Claudette Colvin, Alice Coachman and Shirley Chisholm

The stories of Claudette Colvin, Alice Coachman, and Shirley Chisholm


Gracie Grabowski, Staff Writer

Photo: Dudley M. Brooks/The The Washington Post via Getty Images

Rosa Parks, a well-known influence, made such a big movement that would change the course of history forever. But what many don’t know, is that Claudette Colvin did the same thing first. When Colvin was 15, she came onto a bus and sat in the “white only” seats of the bus. When asked to move so a white man could sit down, she refused causing her to be arrested and forcefully taken off of the bus. It may be puzzling that her story was ignored while Park’s is such a fundamental part of history, but Colvin chose to not tell people her story, because she believed that people would believe adults more than teenagers and an adult would more likely be a better role model for this type of movement.


Photo: AP Photo

Alice Coachman, another inspirational person, made history in the 1948 Olympic games. Coachman was the first African American woman to win an Olympic Gold Medal in the 1984 games. Coachman participated in the high jump section of the Olympic games and came out first overall. Even though she had a back injury going into the games, she pushed through and made gold. She was able to achieve 5 feet and 6 ⅛ inches in the high jump, thus earning her an Olympic Gold Medal. Coachman went against the odds of her time and showed that an African American women can not only compete against a White person, but they can prevail and win against them.

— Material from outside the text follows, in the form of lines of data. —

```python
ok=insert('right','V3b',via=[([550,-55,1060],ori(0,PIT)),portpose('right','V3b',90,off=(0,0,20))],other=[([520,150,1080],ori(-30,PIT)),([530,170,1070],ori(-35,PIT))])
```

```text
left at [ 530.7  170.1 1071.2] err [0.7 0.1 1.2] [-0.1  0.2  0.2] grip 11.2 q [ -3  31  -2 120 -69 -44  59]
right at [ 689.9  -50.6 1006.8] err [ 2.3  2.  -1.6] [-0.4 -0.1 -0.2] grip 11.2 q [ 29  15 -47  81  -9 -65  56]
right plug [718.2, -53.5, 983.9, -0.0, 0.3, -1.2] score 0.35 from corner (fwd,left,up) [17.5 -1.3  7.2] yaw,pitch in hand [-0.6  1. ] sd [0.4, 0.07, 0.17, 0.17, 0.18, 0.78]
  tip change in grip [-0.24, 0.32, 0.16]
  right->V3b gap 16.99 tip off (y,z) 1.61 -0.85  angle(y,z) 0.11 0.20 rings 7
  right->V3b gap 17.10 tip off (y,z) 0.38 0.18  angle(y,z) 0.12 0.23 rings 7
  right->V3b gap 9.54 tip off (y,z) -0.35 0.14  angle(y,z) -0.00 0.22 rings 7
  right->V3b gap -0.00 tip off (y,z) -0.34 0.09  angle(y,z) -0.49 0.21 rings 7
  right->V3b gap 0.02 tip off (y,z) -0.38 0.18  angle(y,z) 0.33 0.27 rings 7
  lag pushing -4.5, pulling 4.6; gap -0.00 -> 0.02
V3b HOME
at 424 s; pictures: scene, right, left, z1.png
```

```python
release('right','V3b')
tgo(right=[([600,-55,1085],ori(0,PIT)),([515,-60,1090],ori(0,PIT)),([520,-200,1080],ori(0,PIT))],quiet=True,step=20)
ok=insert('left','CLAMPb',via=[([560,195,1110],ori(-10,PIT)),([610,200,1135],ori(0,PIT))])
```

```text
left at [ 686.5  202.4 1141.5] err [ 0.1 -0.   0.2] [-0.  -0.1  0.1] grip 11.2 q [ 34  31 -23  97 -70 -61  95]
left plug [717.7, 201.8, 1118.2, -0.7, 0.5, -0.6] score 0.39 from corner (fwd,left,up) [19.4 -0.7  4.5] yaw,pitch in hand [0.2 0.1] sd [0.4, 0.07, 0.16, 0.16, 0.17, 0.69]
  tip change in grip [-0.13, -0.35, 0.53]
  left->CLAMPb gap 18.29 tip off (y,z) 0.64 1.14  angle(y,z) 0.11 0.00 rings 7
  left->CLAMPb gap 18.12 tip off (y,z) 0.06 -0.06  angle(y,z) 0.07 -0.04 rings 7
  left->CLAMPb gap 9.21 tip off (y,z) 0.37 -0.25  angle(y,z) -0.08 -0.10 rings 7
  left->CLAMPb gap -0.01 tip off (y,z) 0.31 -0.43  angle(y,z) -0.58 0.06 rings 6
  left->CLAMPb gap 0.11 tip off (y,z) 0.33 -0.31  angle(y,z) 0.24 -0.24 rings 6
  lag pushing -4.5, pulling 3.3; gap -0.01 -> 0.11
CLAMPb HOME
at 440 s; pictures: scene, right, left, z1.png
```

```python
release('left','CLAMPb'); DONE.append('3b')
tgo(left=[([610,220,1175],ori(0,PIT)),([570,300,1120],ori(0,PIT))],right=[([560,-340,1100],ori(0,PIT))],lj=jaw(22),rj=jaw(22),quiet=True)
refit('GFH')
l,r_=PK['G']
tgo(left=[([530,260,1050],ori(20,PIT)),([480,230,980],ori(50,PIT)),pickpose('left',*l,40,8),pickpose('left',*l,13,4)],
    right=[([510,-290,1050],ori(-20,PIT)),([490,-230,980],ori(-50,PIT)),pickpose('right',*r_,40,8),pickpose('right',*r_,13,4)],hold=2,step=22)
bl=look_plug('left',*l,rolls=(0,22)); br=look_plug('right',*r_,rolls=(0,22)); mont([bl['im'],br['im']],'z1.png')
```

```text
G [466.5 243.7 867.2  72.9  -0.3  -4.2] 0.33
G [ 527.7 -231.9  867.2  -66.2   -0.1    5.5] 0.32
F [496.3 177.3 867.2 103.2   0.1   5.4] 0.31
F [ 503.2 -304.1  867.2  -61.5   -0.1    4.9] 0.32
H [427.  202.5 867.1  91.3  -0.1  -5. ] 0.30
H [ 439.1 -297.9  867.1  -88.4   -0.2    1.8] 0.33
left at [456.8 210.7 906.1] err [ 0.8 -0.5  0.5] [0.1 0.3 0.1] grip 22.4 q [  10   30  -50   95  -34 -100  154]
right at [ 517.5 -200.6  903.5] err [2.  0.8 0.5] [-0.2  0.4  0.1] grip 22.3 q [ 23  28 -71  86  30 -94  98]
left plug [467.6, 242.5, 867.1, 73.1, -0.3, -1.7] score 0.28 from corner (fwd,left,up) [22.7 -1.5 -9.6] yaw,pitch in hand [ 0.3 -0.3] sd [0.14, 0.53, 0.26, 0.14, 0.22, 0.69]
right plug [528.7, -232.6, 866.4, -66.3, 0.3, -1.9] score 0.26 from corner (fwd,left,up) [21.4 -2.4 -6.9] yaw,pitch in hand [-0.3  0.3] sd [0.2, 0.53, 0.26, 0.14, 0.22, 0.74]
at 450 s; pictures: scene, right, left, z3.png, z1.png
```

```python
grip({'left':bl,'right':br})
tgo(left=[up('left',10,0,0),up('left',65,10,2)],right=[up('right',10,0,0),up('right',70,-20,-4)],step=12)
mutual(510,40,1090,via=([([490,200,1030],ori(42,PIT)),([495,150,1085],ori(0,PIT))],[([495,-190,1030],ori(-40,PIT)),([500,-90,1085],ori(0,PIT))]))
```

Photo by Don Hogan Charles/New York Times Co./Getty Images

Shirley Chisholm was able to achieve many things that were seen as impossible in her times. She was the first African American woman to have a seat in Congress in 1968. She also served a total of 7 terms in the House of Representatives. If that wasn’t impressive enough, she was the first African American woman to seek nomination for president from one of the two major political parties, the Democrats, in 1972. She was a political inspiration for all people of color., and even wrote an autobiography called, “Unbought and Unbossed” explaining her hardships and accomplishments, along with how she became such a representative in the political scene.